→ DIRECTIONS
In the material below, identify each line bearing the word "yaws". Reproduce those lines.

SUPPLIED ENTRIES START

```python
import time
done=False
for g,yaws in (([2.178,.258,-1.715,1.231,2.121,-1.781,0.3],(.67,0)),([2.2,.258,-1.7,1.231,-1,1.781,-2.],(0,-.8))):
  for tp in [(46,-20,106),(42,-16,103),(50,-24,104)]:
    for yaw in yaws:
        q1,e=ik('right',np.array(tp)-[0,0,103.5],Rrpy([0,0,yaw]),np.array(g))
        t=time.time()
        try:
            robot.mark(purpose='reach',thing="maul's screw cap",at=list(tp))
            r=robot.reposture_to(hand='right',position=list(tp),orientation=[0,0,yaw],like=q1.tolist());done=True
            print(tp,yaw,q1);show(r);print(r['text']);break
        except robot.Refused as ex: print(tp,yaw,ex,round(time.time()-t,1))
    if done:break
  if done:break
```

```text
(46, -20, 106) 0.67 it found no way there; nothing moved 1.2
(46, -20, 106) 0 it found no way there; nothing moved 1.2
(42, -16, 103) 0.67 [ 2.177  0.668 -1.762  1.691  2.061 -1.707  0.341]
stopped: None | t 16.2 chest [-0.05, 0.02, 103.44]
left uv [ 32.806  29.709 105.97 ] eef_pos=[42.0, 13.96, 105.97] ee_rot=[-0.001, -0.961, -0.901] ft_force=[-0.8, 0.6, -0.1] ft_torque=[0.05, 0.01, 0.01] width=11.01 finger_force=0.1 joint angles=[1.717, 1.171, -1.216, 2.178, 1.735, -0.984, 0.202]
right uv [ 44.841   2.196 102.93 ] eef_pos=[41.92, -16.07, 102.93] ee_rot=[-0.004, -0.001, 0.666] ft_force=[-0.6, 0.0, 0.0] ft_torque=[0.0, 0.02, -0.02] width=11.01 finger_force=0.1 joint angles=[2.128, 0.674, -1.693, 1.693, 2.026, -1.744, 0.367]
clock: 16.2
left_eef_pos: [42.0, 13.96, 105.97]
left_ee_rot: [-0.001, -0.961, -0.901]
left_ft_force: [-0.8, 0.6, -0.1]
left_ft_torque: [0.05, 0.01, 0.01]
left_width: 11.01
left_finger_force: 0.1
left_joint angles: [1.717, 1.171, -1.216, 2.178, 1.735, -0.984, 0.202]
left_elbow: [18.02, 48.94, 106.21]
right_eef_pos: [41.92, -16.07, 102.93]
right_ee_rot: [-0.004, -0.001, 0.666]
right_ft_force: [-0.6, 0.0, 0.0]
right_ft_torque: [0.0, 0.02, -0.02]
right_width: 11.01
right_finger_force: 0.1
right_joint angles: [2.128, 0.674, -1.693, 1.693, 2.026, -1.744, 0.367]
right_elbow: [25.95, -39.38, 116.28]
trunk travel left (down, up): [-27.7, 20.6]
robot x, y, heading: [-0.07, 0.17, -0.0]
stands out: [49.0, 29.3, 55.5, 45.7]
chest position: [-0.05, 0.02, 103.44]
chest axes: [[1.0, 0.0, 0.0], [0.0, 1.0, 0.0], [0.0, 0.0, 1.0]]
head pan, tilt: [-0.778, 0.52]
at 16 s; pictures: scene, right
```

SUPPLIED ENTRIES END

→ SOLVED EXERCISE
for g,yaws in (([2.178,.258,-1.715,1.231,2.121,-1.781,0.3],(.67,0)),([2.2,.258,-1.7,1.231,-1,1.781,-2.],(0,-.8))):
    for yaw in yaws:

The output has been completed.